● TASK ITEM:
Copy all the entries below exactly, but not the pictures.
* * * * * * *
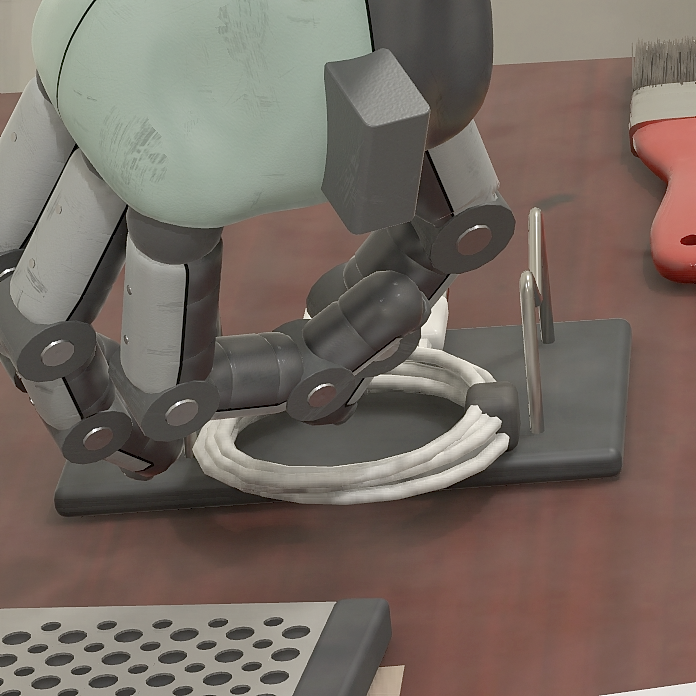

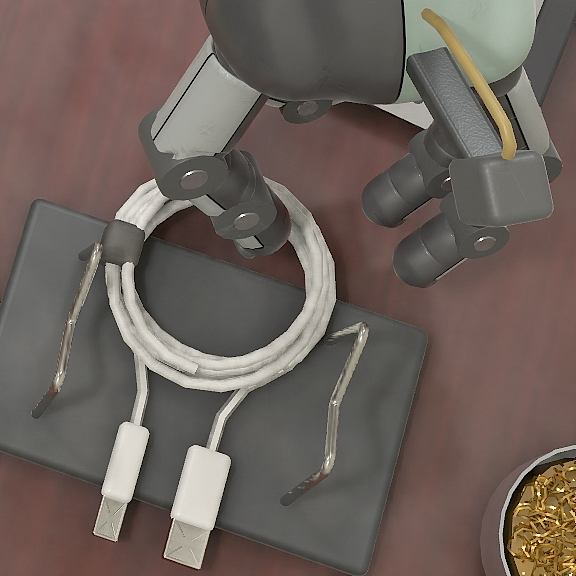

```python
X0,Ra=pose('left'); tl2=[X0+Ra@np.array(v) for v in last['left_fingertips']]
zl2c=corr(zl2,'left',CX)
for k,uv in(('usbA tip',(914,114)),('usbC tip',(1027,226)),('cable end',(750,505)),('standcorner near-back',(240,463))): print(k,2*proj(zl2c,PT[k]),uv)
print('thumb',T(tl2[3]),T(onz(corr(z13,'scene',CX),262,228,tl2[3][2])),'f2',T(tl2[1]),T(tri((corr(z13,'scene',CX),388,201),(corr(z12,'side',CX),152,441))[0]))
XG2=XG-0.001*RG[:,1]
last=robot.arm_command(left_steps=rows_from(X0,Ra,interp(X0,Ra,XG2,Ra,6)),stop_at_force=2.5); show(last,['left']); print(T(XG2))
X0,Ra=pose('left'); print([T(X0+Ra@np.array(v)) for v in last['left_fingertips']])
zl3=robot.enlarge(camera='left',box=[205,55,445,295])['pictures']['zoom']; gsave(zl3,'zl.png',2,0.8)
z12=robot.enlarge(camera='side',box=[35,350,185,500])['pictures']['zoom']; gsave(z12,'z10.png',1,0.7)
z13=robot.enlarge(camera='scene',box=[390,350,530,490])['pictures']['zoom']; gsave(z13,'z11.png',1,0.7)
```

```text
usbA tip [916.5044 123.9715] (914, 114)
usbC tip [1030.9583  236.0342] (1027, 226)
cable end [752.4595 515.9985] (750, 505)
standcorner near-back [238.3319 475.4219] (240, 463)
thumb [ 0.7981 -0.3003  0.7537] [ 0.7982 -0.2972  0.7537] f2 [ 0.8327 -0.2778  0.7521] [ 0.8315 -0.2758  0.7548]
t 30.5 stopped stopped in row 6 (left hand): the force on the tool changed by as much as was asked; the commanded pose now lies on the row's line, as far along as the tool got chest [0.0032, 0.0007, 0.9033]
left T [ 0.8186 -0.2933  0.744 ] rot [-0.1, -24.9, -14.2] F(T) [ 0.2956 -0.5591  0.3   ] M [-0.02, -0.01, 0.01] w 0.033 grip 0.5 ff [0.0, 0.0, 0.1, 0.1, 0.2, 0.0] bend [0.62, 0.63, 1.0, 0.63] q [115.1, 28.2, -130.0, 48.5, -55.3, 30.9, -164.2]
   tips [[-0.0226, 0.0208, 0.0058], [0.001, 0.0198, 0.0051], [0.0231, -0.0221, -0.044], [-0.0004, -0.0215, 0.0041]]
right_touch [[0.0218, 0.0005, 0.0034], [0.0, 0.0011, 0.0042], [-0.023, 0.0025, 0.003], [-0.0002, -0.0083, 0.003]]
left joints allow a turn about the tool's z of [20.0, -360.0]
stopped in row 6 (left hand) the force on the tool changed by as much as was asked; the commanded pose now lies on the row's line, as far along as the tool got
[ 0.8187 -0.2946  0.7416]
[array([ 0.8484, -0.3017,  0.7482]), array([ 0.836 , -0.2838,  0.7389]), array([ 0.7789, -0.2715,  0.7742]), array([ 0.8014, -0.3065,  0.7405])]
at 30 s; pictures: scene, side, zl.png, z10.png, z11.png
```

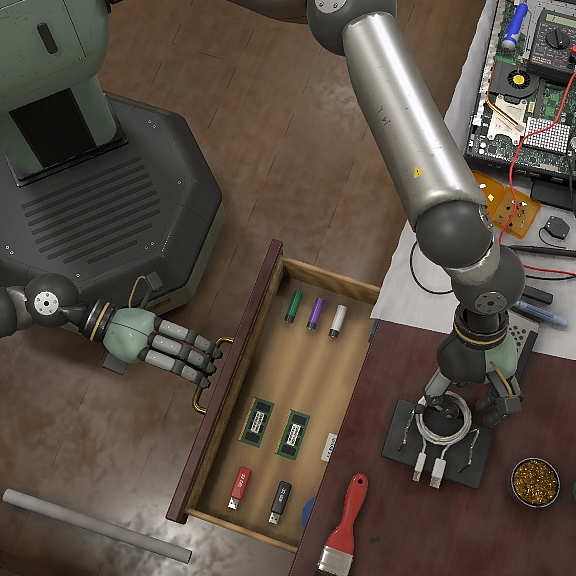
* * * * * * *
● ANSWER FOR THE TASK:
```python
X0,Ra=pose('left'); tl2=[X0+Ra@np.array(v) for v in last['left_fingertips']]
zl2c=corr(zl2,'left',CX)
for k,uv in(('usbA tip',(914,114)),('usbC tip',(1027,226)),('cable end',(750,505)),('standcorner near-back',(240,463))): print(k,2*proj(zl2c,PT[k]),uv)
print('thumb',T(tl2[3]),T(onz(corr(z13,'scene',CX),262,228,tl2[3][2])),'f2',T(tl2[1]),T(tri((corr(z13,'scene',CX),388,201),(corr(z12,'side',CX),152,441))[0]))
XG2=XG-0.001*RG[:,1]
last=robot.arm_command(left_steps=rows_from(X0,Ra,interp(X0,Ra,XG2,Ra,6)),stop_at_force=2.5); show(last,['left']); print(T(XG2))
X0,Ra=pose('left'); print([T(X0+Ra@np.array(v)) for v in last['left_fingertips']])
zl3=robot.enlarge(camera='left',box=[205,55,445,295])['pictures']['zoom']; gsave(zl3,'zl.png',2,0.8)
z12=robot.enlarge(camera='side',box=[35,350,185,500])['pictures']['zoom']; gsave(z12,'z10.png',1,0.7)
z13=robot.enlarge(camera='scene',box=[390,350,530,490])['pictures']['zoom']; gsave(z13,'z11.png',1,0.7)
```

```text
usbA tip [916.5044 123.9715] (914, 114)
usbC tip [1030.9583  236.0342] (1027, 226)
cable end [752.4595 515.9985] (750, 505)
standcorner near-back [238.3319 475.4219] (240, 463)
thumb [ 0.7981 -0.3003  0.7537] [ 0.7982 -0.2972  0.7537] f2 [ 0.8327 -0.2778  0.7521] [ 0.8315 -0.2758  0.7548]
t 30.5 stopped stopped in row 6 (left hand): the force on the tool changed by as much as was asked; the commanded pose now lies on the row's line, as far along as the tool got chest [0.0032, 0.0007, 0.9033]
left T [ 0.8186 -0.2933  0.744 ] rot [-0.1, -24.9, -14.2] F(T) [ 0.2956 -0.5591  0.3   ] M [-0.02, -0.01, 0.01] w 0.033 grip 0.5 ff [0.0, 0.0, 0.1, 0.1, 0.2, 0.0] bend [0.62, 0.63, 1.0, 0.63] q [115.1, 28.2, -130.0, 48.5, -55.3, 30.9, -164.2]
   tips [[-0.0226, 0.0208, 0.0058], [0.001, 0.0198, 0.0051], [0.0231, -0.0221, -0.044], [-0.0004, -0.0215, 0.0041]]
right_touch [[0.0218, 0.0005, 0.0034], [0.0, 0.0011, 0.0042], [-0.023, 0.0025, 0.003], [-0.0002, -0.0083, 0.003]]
left joints allow a turn about the tool's z of [20.0, -360.0]
stopped in row 6 (left hand) the force on the tool changed by as much as was asked; the commanded pose now lies on the row's line, as far along as the tool got
[ 0.8187 -0.2946  0.7416]
[array([ 0.8484, -0.3017,  0.7482]), array([ 0.836 , -0.2838,  0.7389]), array([ 0.7789, -0.2715,  0.7742]), array([ 0.8014, -0.3065,  0.7405])]
at 30 s; pictures: scene, side, zl.png, z10.png, z11.png
```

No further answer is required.